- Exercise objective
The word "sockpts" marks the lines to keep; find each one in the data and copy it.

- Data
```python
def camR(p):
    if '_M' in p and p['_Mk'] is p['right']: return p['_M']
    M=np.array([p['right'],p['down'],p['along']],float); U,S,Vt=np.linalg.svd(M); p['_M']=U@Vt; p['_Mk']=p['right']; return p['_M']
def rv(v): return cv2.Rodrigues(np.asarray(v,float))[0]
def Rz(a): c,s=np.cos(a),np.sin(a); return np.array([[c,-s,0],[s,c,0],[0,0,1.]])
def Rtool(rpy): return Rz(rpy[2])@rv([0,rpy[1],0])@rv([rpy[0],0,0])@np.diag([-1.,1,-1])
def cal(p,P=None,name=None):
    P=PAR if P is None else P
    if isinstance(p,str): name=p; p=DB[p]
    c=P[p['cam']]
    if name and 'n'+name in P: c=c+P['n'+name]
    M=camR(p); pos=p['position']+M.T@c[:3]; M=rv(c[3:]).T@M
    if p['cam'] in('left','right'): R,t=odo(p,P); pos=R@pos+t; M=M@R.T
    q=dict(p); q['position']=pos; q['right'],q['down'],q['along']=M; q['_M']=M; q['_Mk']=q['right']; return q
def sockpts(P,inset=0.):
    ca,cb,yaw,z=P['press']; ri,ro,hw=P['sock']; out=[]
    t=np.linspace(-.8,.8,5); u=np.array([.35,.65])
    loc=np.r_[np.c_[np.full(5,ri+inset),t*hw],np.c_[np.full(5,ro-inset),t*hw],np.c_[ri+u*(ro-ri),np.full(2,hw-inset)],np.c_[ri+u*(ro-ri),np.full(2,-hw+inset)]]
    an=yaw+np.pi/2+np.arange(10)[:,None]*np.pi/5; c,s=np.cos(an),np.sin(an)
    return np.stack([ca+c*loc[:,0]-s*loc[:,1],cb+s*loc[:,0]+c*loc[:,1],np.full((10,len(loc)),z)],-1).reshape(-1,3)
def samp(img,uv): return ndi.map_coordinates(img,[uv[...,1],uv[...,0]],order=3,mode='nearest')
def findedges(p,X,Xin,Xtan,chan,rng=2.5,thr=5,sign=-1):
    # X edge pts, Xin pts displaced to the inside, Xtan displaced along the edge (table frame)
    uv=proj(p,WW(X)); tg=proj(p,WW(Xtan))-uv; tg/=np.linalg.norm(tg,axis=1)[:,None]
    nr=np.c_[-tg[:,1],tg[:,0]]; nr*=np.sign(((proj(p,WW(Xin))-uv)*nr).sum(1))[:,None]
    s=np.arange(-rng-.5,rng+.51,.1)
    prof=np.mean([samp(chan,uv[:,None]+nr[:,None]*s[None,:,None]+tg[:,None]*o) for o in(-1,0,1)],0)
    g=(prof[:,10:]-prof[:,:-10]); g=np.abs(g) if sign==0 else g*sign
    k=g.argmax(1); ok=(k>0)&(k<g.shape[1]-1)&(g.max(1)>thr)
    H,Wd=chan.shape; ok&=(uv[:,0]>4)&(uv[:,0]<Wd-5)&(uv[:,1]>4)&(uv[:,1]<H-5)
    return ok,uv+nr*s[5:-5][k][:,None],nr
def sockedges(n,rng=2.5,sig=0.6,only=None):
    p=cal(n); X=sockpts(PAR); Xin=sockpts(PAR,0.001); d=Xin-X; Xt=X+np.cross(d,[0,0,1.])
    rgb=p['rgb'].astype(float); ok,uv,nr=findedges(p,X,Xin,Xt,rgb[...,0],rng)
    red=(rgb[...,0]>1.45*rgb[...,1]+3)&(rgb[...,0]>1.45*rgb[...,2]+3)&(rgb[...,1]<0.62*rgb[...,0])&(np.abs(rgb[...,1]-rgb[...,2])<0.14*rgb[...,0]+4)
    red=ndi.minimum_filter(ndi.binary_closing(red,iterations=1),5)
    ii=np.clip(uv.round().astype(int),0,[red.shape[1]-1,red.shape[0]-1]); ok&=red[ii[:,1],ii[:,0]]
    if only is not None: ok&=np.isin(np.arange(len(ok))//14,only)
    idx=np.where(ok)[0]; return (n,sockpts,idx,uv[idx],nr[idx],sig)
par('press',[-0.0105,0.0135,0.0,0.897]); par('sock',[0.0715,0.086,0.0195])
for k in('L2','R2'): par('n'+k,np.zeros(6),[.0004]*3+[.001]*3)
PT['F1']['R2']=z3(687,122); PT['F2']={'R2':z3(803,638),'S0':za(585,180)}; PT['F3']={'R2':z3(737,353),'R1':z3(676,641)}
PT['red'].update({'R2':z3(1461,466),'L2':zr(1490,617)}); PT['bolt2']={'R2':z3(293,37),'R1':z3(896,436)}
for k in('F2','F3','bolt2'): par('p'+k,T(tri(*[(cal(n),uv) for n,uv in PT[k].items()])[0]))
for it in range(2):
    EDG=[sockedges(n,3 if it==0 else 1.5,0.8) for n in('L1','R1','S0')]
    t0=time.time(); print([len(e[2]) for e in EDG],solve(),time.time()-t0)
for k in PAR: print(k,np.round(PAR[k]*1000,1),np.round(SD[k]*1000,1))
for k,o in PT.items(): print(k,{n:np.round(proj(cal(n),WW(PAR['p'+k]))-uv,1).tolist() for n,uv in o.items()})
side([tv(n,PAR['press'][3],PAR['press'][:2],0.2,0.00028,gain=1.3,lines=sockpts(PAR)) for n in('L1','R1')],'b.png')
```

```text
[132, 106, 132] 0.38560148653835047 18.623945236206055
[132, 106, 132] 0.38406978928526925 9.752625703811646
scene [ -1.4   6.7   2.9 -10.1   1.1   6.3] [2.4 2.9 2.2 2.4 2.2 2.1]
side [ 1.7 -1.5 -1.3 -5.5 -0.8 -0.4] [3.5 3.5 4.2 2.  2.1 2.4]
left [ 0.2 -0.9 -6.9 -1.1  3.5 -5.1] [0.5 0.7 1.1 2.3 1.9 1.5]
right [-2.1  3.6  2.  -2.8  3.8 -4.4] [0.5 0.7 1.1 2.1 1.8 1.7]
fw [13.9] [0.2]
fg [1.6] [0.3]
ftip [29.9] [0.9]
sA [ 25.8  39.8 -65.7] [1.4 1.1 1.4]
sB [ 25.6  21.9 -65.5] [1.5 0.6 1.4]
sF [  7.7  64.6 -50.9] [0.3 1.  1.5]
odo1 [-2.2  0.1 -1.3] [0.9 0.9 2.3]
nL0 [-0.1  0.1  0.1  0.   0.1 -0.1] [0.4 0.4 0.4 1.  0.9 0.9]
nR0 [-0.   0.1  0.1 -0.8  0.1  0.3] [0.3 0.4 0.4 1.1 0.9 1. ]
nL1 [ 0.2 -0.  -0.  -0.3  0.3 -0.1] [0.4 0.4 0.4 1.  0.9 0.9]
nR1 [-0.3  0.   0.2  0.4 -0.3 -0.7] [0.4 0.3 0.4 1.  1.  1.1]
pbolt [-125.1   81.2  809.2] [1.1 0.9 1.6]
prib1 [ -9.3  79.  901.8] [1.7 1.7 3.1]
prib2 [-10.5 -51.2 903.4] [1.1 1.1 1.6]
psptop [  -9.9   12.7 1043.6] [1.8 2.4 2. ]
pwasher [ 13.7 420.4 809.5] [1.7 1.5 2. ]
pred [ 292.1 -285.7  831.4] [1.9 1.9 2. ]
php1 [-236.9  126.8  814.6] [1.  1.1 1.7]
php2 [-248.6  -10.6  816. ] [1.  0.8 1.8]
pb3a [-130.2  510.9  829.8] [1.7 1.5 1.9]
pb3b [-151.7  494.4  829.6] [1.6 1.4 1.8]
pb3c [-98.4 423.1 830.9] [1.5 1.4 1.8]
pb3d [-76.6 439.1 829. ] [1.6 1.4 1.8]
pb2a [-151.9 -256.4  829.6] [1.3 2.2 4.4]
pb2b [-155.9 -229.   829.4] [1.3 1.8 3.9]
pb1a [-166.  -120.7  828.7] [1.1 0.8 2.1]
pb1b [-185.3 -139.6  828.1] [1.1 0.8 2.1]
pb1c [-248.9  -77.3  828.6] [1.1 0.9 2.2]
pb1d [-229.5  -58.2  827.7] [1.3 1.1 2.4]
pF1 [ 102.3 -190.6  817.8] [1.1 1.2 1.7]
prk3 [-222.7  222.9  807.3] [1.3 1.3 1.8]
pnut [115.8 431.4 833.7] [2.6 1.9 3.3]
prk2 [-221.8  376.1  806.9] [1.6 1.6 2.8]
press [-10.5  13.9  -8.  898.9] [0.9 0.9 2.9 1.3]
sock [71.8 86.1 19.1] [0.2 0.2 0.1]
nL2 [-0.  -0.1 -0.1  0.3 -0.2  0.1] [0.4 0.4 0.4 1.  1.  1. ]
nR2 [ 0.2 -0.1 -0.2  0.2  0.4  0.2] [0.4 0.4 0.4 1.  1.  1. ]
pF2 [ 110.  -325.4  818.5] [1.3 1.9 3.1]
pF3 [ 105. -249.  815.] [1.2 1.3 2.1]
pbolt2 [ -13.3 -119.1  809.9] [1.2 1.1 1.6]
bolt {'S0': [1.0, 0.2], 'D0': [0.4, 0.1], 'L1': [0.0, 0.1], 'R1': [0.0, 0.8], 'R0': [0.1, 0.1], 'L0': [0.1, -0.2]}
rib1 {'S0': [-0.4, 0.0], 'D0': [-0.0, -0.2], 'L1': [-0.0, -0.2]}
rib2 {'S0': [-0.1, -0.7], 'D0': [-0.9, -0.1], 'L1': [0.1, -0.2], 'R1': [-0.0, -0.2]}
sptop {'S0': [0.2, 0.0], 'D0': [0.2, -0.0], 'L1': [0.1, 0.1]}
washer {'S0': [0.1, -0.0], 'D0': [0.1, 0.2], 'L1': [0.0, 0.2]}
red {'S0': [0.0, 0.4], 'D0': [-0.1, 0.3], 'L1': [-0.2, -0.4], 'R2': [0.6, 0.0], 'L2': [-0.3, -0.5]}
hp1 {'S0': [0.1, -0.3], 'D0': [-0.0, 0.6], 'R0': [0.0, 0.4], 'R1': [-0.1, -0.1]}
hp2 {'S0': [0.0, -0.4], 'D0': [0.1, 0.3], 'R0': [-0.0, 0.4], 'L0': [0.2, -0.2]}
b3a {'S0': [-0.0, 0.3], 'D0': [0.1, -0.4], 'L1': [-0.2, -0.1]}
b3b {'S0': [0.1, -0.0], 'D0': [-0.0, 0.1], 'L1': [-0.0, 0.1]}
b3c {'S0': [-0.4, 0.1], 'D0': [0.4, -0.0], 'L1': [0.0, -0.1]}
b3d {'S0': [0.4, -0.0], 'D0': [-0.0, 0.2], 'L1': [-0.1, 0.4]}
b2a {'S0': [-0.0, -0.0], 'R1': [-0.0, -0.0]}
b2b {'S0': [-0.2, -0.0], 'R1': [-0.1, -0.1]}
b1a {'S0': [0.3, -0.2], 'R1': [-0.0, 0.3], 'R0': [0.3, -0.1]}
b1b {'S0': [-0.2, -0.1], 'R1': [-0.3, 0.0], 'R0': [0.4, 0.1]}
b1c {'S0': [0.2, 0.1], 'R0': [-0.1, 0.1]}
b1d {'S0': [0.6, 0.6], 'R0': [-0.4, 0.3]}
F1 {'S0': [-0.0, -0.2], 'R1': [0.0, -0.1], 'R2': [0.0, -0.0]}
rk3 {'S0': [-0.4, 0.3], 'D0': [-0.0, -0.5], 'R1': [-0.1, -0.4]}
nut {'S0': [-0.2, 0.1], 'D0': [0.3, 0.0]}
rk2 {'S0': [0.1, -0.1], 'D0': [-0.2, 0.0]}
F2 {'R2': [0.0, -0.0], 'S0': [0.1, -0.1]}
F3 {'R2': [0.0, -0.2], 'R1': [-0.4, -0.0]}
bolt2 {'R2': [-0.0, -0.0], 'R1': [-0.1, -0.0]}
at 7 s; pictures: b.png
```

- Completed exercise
def sockpts(P,inset=0.):
    p=cal(n); X=sockpts(PAR); Xin=sockpts(PAR,0.001); d=Xin-X; Xt=X+np.cross(d,[0,0,1.])
    idx=np.where(ok)[0]; return (n,sockpts,idx,uv[idx],nr[idx],sig)
side([tv(n,PAR['press'][3],PAR['press'][:2],0.2,0.00028,gain=1.3,lines=sockpts(PAR)) for n in('L1','R1')],'b.png')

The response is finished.